The highlands are home to the sacred Medicine Lake, which the Pit River, Modoc,
Shasta, Karuk and Wintun tribes use for healing powers and to seek spiritual guidance.
After an administrative appeal,
the tribes lost at the federal court level in February 2004.
A judge said Bureau of Land Management and the U.S. Forest Service complied
with environmental and historic preservation laws and did not violate
their trust responsibility.
But in a unanimous decision issued yesterday, the 9th Circuit Court of Appeals
reversed. A three-judge panel rejected the extension of leases
that would have allowed Calpine Corporation to develop the geothermal plant.
"The agencies never took the requisite 'hard look' at
whether the Medicine Lake Highlands should be developed
for energy at all," Judge Clifford Wallace wrote for the majority.
Wallace also said the agencies, at a minimum, shirked their
fiduciary duties to the tribe by violating environmental and
historic preservation laws. But the court
stopped short of endorsing broader obligations to tribal nations
under the trust relationship.
And in deciding the case on the lease extensions, which were made
in 1998, the 9th Circuit largely avoided a politically sensitive issue for the
Bush administration and the Republican Party.
At the time the tribes were pressing their case, the White House and Vice
President Dick Cheney developed an energy policy that called for more
development in the West and expedited review of such projects.

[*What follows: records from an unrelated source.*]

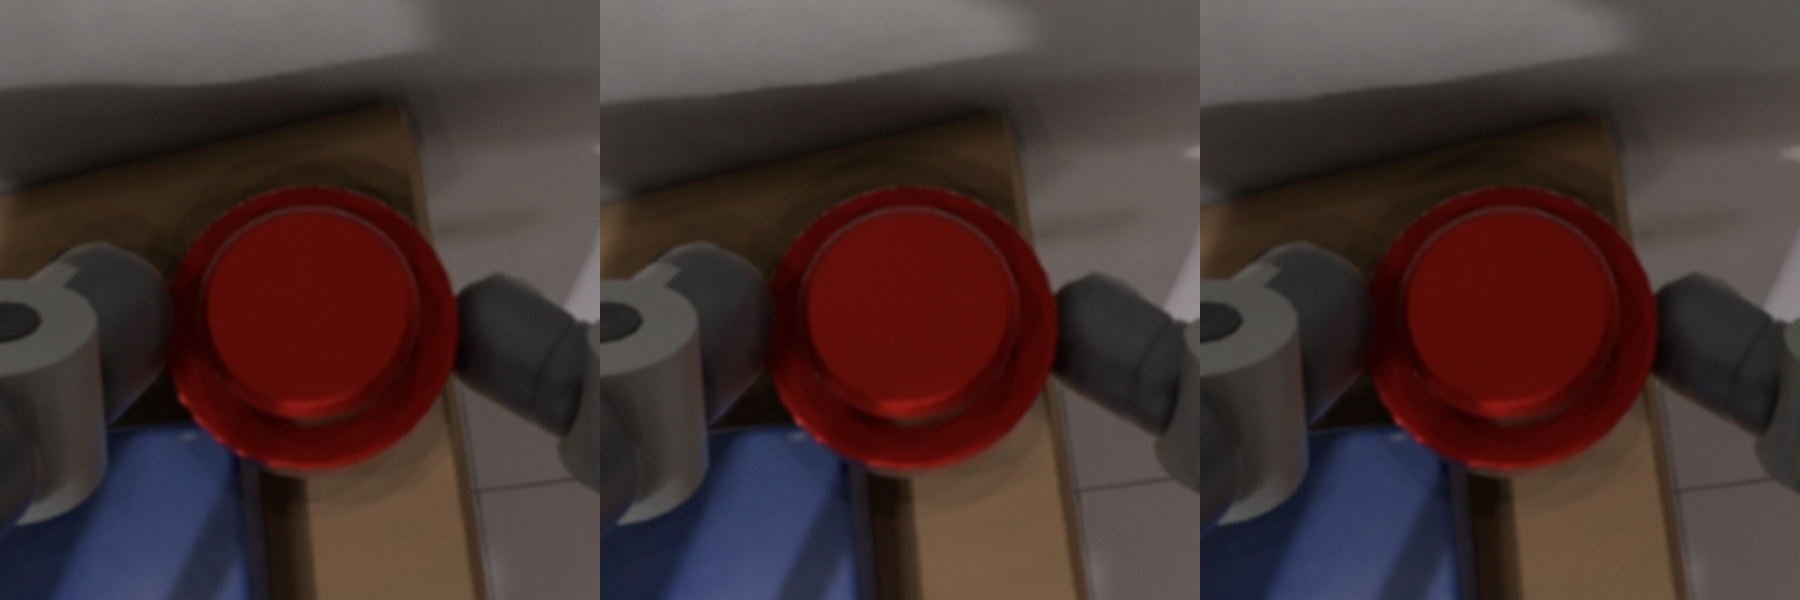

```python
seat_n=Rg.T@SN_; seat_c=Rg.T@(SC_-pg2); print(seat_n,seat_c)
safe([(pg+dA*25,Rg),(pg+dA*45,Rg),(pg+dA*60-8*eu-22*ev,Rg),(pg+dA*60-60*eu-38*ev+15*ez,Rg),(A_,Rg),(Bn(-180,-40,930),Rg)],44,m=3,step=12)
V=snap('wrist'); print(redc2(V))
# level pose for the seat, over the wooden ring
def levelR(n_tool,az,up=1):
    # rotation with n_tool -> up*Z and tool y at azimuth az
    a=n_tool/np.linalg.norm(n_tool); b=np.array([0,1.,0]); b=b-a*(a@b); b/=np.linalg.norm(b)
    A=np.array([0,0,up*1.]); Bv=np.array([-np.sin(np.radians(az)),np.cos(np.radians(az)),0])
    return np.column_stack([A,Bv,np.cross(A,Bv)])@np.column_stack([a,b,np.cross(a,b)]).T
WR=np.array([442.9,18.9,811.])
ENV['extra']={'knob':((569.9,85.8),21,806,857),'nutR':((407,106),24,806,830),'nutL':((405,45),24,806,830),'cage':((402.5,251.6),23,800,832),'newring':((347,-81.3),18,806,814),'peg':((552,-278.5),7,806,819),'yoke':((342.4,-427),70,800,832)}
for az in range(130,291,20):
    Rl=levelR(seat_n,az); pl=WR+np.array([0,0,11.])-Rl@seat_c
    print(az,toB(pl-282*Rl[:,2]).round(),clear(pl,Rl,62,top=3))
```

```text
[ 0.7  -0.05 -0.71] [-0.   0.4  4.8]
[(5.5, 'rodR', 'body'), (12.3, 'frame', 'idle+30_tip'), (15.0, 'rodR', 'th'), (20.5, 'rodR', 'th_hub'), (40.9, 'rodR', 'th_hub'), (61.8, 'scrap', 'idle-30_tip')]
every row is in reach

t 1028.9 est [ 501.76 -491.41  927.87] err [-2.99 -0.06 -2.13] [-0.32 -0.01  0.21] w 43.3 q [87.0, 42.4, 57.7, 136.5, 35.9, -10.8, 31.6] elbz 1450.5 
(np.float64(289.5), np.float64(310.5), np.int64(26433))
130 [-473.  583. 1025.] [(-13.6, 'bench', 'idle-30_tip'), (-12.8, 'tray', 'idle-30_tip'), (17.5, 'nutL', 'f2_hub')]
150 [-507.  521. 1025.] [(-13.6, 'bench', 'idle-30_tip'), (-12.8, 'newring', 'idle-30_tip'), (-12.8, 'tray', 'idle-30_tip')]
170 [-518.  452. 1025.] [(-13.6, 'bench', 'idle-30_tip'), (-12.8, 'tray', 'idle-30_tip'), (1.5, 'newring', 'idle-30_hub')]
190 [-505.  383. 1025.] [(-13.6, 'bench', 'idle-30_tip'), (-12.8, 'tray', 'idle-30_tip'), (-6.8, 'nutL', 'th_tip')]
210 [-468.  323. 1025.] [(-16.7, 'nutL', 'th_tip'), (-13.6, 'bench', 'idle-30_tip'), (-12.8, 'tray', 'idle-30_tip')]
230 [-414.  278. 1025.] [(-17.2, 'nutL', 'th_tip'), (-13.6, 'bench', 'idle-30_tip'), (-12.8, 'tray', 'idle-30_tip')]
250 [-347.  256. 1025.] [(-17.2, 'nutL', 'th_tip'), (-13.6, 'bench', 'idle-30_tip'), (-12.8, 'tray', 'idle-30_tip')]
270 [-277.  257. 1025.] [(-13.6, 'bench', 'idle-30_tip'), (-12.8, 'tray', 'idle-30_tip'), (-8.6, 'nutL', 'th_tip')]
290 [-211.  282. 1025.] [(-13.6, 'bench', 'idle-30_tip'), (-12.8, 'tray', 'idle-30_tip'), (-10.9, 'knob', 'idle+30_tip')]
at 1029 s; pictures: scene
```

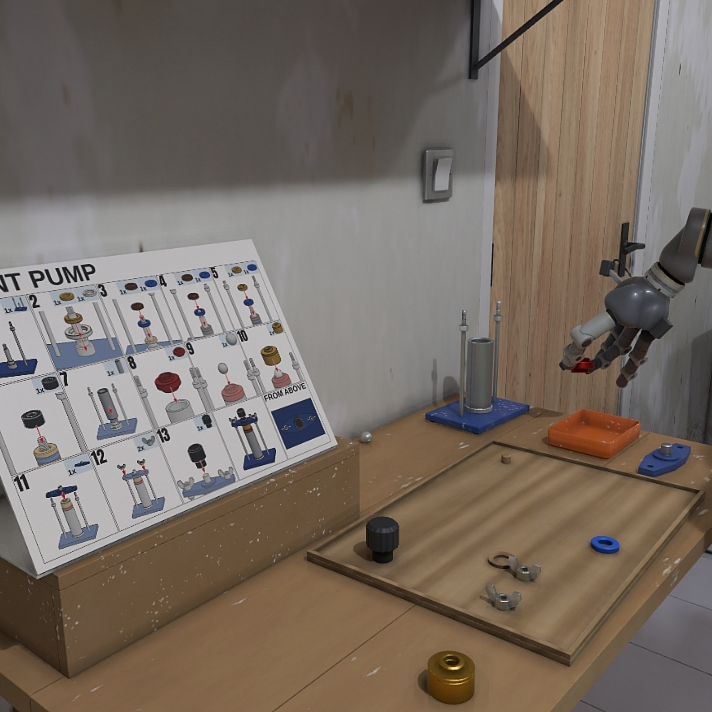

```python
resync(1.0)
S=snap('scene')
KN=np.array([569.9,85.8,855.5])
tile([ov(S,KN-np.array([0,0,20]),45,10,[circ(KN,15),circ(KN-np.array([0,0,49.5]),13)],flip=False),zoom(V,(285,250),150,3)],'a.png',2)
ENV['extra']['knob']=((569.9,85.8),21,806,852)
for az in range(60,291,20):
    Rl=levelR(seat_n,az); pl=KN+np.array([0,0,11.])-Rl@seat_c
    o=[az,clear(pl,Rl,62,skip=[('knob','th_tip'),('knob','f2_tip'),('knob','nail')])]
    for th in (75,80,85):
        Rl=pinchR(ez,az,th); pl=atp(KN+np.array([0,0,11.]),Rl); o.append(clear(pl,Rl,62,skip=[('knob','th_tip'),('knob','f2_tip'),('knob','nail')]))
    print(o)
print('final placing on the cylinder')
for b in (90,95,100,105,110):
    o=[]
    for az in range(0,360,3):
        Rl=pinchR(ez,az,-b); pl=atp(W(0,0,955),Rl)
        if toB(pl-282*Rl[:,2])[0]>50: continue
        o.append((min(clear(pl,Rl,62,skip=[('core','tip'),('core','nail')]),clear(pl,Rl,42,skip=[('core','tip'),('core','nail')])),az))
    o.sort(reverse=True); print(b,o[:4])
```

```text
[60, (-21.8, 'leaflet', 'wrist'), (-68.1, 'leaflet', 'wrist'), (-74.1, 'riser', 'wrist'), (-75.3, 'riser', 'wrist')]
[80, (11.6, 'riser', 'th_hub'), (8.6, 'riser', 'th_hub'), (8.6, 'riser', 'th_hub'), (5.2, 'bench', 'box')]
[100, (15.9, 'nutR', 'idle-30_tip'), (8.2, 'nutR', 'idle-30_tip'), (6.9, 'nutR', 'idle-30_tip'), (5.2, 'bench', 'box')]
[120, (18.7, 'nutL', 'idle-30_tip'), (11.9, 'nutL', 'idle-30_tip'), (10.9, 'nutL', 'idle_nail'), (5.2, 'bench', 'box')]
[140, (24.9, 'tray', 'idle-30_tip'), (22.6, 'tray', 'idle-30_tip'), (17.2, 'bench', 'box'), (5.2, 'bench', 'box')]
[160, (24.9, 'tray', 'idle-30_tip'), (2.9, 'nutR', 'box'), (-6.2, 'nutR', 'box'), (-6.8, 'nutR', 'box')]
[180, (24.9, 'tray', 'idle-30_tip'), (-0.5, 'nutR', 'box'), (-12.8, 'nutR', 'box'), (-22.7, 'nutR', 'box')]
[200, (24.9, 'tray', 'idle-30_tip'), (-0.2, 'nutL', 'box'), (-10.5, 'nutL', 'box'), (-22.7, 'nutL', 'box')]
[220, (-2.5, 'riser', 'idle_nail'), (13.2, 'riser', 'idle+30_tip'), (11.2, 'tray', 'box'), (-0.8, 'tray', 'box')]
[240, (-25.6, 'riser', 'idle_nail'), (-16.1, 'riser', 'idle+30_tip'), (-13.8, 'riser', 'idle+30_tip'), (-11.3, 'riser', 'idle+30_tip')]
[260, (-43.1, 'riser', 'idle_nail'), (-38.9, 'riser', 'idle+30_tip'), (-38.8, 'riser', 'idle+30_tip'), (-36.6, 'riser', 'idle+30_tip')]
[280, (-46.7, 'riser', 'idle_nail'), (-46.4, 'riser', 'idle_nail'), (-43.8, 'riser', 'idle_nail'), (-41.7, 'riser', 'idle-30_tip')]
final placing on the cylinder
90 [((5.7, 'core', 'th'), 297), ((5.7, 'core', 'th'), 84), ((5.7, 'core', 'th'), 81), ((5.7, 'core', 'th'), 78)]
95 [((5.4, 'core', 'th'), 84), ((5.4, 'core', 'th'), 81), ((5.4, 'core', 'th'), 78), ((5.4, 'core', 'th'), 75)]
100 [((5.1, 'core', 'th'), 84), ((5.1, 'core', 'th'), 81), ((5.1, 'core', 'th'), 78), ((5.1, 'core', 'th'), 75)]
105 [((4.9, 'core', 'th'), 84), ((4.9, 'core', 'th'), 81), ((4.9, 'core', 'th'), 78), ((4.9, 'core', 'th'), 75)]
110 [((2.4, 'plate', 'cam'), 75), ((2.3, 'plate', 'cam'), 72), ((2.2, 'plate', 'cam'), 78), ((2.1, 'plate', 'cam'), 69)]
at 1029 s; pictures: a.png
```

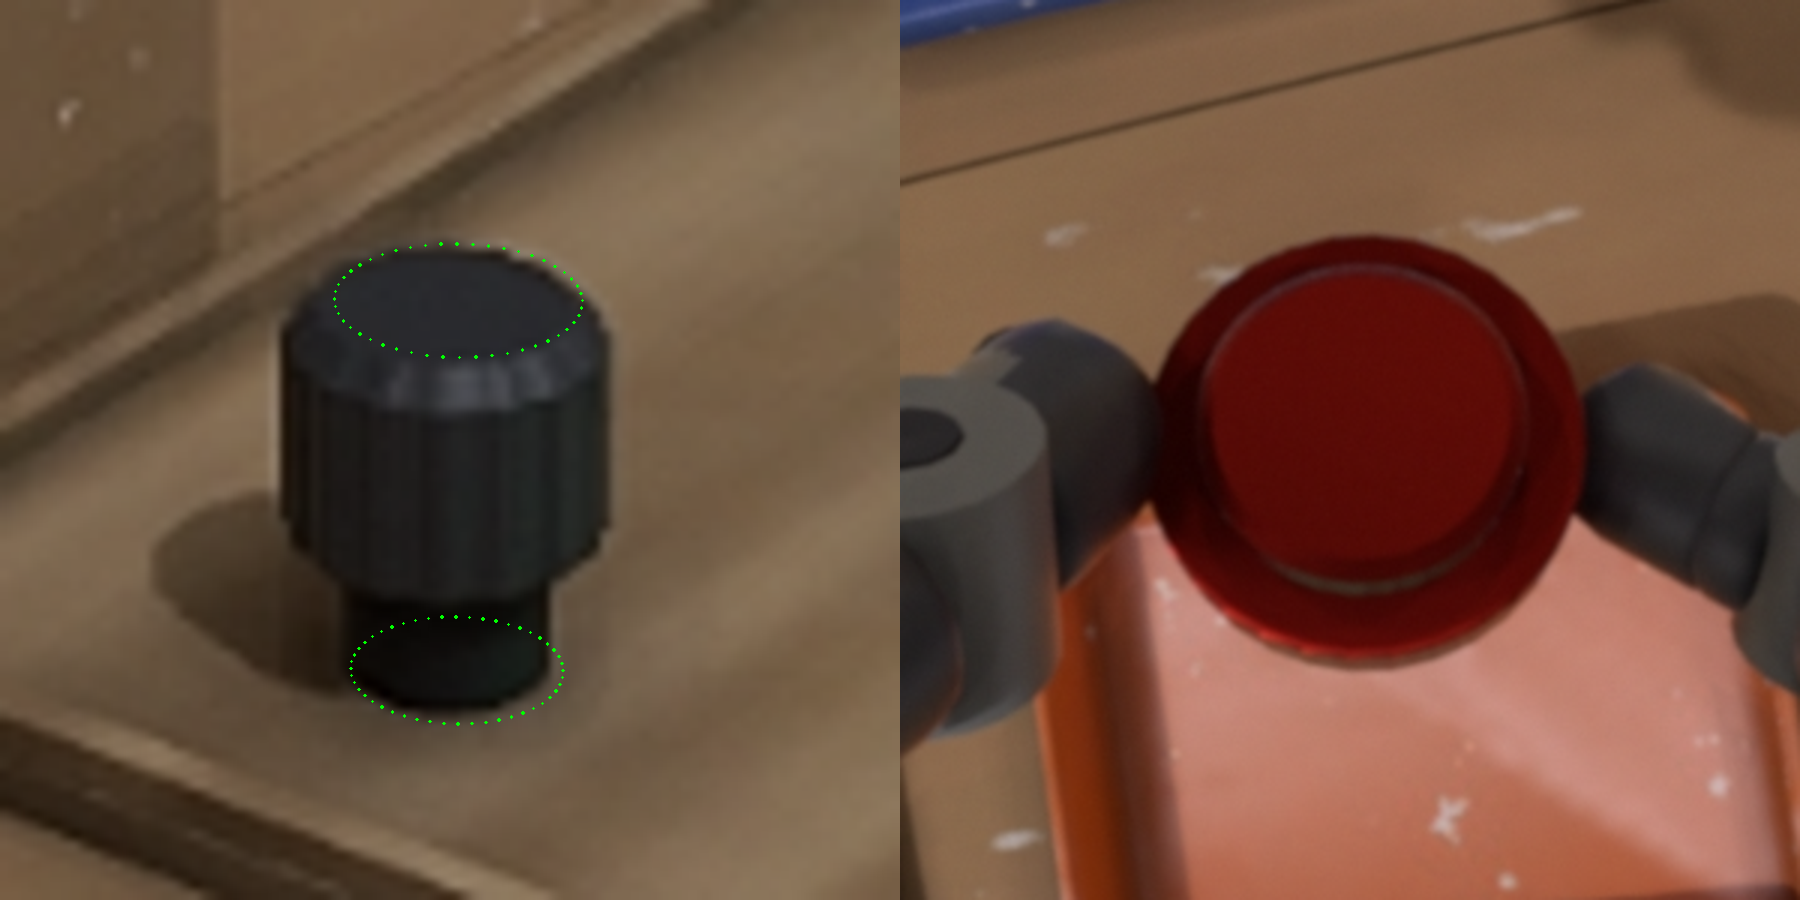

Citing the policy, the BLM "unilaterally" lifted an existing moratorium
on development in the Medicine Lake Highlands, the court noted.
The agency didn't offer any public comment on its decision,
made in June 2001 after Calpine filed a lawsuit and engaged
in significant lobbying effort of new Republican officials
in Washington, D.C.
Almost a year later, the BLM again extended Calpine's leases
in May 2002 for another 40 years.
"No additional environmental analysis was
undertaken in connection with this extension," the court said.
With the support of the Republican-controlled Congress, the White
House eventually won passage of the Energy Policy Act of 2005.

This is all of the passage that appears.